- A Morris-Taney class Revenue Cutter

History

United States
- Namesake: Louis McLane
- Builder: Webb and Allen, New York
- Laid down: 1833
- Launched: 1833
- Commissioned: 1833
- Decommissioned: 21 October 1840
- Homeport: Charleston, South Carolina; New Bedford, Massachusetts;
- Fate: Sold

General characteristics
- Class & type: Schooner
- Displacement: 112 tons
- Length: 73.4 ft (22.4 m)
- Beam: 20.6 ft (6.3 m)
- Draught: 9.7 ft (3.0 m)
- Propulsion: wind
- Complement: 20-24
- Armament: 6-9 pndrs

= USRC McLane =

The United States Revenue Cutter McLane was one of 13 cutters of the Morris-Taney Class to be launched. Named after Secretaries of the Treasury and Presidents of the United States, these cutters were the backbone of the Service for more than a decade. Samuel Humphreys designed these cutters for roles as diverse as fighting pirates, privateers, combating smugglers and operating with naval forces. He designed the vessels on a naval schooner concept. They had Baltimore Clipper lines. The vessels built by Webb and Allen, designed by Isaac Webb, resembled Humphreys' but had one less port.

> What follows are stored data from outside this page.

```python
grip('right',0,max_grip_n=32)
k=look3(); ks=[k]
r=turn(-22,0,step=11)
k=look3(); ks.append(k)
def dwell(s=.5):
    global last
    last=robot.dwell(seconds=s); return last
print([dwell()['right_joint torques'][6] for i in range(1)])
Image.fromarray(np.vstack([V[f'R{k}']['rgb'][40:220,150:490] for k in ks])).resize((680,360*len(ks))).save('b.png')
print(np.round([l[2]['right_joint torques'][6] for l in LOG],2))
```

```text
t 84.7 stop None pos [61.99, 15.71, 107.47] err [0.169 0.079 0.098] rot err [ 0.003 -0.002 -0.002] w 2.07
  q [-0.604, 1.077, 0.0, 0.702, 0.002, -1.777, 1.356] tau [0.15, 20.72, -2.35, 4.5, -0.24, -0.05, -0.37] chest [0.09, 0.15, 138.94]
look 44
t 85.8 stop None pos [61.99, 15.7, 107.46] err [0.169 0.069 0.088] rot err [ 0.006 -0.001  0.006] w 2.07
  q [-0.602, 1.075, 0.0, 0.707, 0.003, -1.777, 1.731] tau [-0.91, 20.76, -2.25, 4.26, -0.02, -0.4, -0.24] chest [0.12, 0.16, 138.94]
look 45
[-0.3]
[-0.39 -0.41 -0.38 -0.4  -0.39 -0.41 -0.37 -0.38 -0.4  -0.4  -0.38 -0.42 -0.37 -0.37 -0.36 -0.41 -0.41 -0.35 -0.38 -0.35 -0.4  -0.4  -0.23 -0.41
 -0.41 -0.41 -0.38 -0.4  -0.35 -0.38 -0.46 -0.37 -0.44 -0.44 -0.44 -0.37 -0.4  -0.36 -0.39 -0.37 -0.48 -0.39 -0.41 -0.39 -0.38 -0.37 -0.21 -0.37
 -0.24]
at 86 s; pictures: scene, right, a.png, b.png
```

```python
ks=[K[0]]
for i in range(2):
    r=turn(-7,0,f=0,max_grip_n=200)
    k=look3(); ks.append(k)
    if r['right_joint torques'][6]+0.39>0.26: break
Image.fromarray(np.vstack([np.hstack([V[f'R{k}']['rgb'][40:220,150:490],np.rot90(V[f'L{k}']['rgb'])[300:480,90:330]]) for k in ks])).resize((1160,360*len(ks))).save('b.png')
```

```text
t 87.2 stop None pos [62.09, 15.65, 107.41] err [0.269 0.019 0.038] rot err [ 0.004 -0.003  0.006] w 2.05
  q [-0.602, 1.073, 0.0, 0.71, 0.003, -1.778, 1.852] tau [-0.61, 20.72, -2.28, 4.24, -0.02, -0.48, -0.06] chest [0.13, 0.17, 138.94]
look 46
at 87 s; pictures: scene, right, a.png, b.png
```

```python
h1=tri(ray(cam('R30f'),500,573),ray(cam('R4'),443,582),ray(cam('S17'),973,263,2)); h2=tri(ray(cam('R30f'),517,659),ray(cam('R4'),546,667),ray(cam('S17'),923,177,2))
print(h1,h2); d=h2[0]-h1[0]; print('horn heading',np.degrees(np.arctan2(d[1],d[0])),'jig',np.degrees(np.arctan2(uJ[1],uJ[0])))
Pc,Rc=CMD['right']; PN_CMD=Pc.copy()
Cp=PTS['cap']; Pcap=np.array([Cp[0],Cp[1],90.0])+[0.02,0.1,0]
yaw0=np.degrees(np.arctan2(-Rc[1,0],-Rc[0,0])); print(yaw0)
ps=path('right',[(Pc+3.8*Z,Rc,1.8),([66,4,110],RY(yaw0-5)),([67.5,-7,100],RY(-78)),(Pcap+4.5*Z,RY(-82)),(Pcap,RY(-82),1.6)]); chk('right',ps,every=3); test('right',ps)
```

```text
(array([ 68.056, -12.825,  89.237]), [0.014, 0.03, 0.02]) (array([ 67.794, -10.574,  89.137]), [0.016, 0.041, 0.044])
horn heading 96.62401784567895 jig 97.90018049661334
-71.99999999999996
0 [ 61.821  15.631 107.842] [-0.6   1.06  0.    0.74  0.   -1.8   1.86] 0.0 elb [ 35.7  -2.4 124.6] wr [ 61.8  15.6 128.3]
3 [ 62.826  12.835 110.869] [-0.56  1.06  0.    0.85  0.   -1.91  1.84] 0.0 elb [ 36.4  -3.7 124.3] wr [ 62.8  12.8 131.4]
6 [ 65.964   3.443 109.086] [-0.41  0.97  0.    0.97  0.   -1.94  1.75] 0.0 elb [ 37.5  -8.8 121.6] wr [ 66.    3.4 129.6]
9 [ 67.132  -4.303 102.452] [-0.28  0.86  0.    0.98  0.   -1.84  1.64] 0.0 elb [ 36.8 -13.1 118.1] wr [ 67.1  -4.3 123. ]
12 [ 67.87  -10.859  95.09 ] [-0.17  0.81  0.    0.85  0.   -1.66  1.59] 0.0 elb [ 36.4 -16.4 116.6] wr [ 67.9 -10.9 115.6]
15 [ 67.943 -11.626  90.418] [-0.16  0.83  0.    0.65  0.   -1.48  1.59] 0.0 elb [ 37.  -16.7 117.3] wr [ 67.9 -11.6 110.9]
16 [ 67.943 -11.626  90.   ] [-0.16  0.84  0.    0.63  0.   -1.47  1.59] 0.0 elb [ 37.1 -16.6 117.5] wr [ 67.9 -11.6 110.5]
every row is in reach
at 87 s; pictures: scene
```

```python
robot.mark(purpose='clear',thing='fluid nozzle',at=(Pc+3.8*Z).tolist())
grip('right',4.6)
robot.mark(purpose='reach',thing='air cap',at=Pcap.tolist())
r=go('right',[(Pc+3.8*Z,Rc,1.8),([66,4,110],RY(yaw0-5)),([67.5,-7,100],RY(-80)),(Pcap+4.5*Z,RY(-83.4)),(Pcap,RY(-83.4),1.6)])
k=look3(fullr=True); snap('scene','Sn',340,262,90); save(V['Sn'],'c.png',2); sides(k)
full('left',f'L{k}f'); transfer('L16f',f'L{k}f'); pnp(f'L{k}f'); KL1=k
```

Named for the Louis McLane, the tenth Secretary of the Treasury of the United States, USRC McLane was noted for her beautiful deck finish and cabinet work. An early historian of the Service, Revenue Captain Horatio D. Smith, USRCS, wrote of her:

The Revenue Cutter McLane when finished in 1832 was ordered to Washington, and while at the Navy Yard was visited by many people, especially members of Congress, and was admired by all for her beauty, symmetry and elegance of finish. Her armament was four brass 9-pounders on elegant carriages, with small arms to correspond. Other vessels were built of larger dimensions, but the McLane excelled them all in beauty and sailing qualities. She was the crack vessel of her time. Subsequently many of [those cutters in her class] were sold ... to Cubans, who used them for slavers.

McLane served in Charleston, South Carolina in 1832 and in 1833 sailed to New Bedford, Massachusetts for revenue duty there. She capsized in Hadley Harbor in Massachusetts during a tornado in 1837, was raised and put back in duty until 1840, when she was sold.